Despertamos con unas vistas de los montes cubiertos de nubes con el lago a sus pies y bajamos a desayunar nuestro primer ‘scottish breakfast’ que consiste de un plato con huevo frito, salchicha de allí, tomate al horno y bacon. Ligerito.
Con el estómago lleno nos despedimos de los dueños y ponemos rumbo al castillo de Eilean Donan, un lugar que se ha utilizado para varias películas como "Los inmortales" . Decidimos no entrar y quedarnos con el paisaje desde fuera por cuestión de tiempo.
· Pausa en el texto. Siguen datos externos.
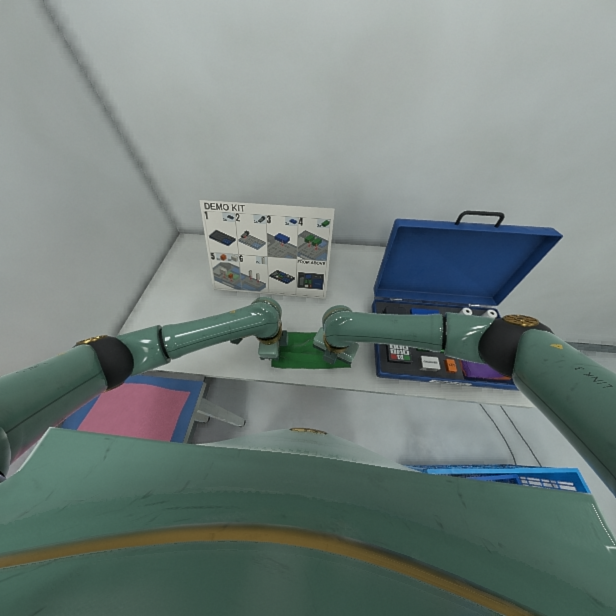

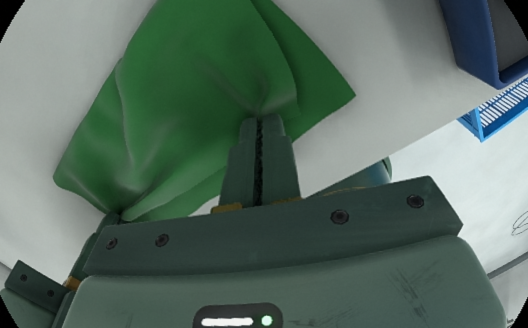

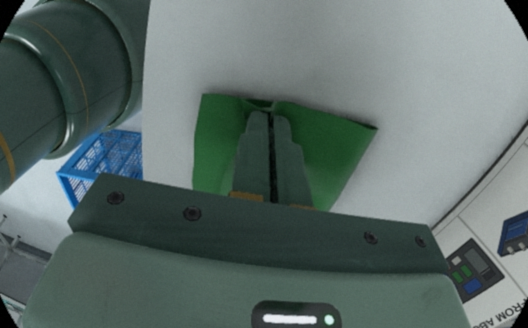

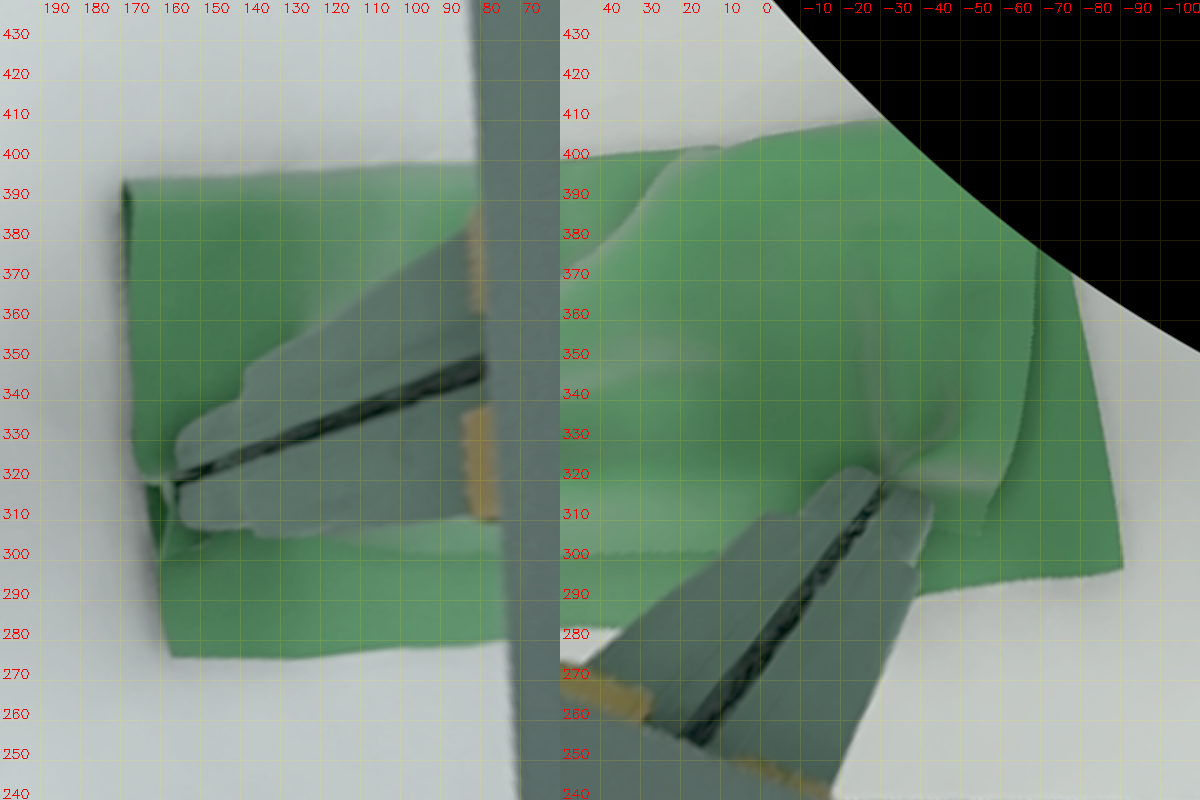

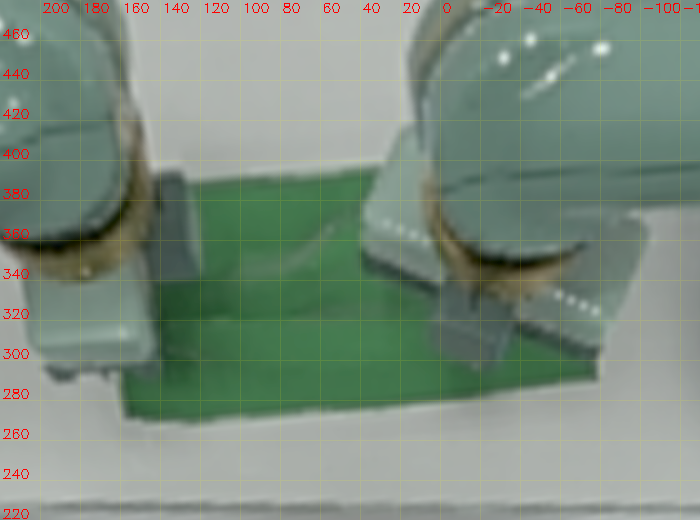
Una vez impresionados por las vistas, nos encaminamos a Kinlochleven un pueblo con una corta excursión a las cataratas ‘Grey Mares Waterfalls’. Empiezas desde el pueblo y por el camino pasas por tramos húmedos con barro, unas escaleritas, un puente mientras vas escuchando el sonido del agua cayendo con fuerza. Y de repente se abre ante ti una majestuosa cascada que cae desde muy alto. Y muy verde todo, para variar.

Deshacemos el camino y volvemos al pueblo Kinlochleven para buscar donde comer. Divisamos a lo lejos una terraza con sol y vistas y decidimos comer allí, que tiene buena pinta. Y ahí nos plantamos, en la terraza de un pub, comiendo al sol con vistas al río y las montañas y enamorándonos de Escocia.

De allí vamos a Glencoe, donde ya estuvimos en la primera etapa, pero esta vez es para pasar más tiempo y hacer una excursión de media horita. El camino empieza desde Ballachulish y hay varias rutas de varios colores según la intensidad. Nosotros elegimos la roja que es la básica y seguimos los postes con el color. El camino nos lleva alrededor de un precioso lago con patos y vegetación de todo tipo donde paseamos y paramos en cada embarcadero para observar la belleza del lugar y hacer muchas fotos. En pleno paseo, comienza a llover a la vez que sale el sol. Cosas del clima escocés.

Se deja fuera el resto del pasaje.